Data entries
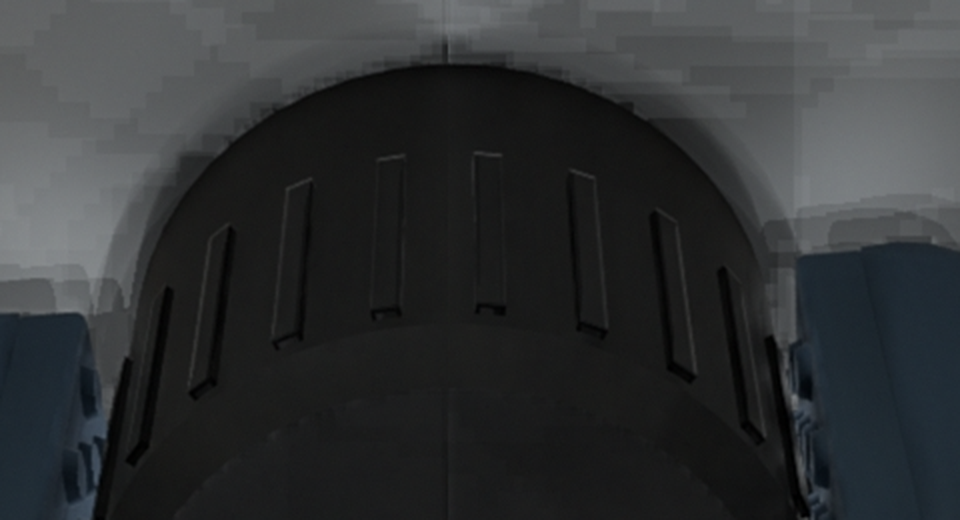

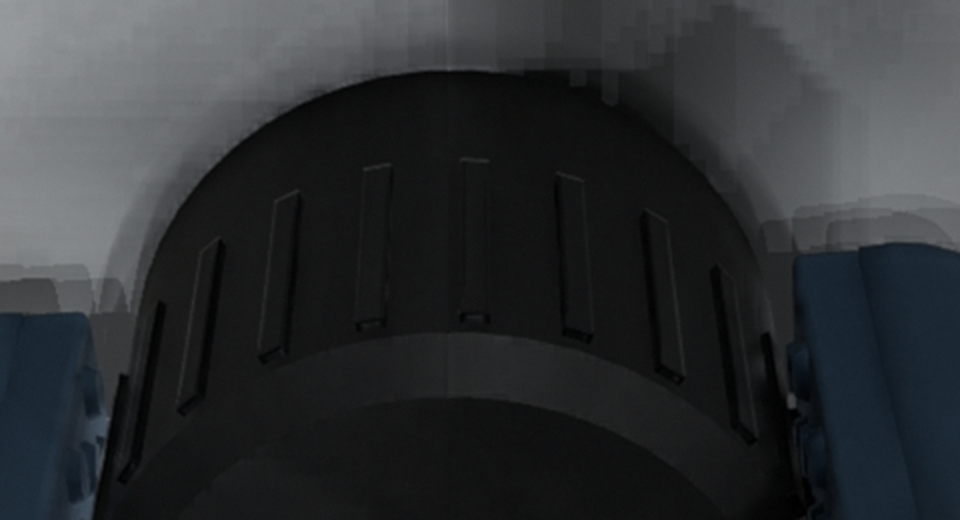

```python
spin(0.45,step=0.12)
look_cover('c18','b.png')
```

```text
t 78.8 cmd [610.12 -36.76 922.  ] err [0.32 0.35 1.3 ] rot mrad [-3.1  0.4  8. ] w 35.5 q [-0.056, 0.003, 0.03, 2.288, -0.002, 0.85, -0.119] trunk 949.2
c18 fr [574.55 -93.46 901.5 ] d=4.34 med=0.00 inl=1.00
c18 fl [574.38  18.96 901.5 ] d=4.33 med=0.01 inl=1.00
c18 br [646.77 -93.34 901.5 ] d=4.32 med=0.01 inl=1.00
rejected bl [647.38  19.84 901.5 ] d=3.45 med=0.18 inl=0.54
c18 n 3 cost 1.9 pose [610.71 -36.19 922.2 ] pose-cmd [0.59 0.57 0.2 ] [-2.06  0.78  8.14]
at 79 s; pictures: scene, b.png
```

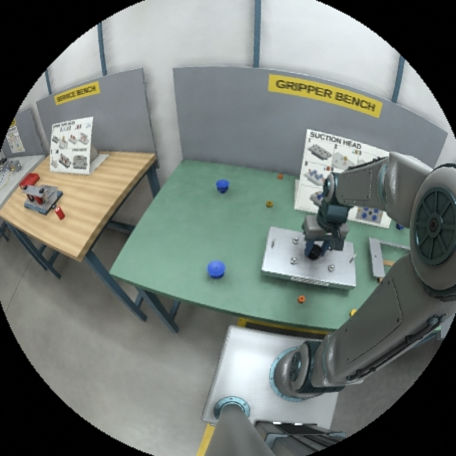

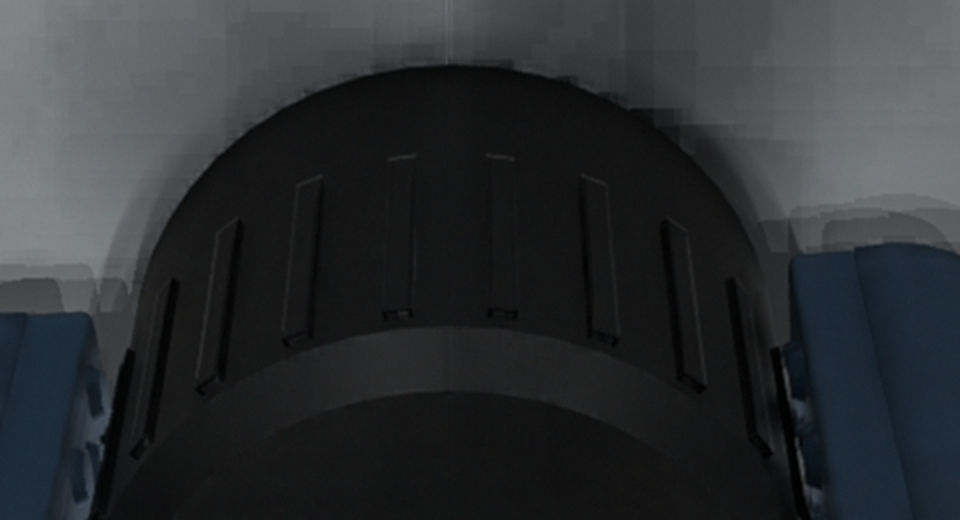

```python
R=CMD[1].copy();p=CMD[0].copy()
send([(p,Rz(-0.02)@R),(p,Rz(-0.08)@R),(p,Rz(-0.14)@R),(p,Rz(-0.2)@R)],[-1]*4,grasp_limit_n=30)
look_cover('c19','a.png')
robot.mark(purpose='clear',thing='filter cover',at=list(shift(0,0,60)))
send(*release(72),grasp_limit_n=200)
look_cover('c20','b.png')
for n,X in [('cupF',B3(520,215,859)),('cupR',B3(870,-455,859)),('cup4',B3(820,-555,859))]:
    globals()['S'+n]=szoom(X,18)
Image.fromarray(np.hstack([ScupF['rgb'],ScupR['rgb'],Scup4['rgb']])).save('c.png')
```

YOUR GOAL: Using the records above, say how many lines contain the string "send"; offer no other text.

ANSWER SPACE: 2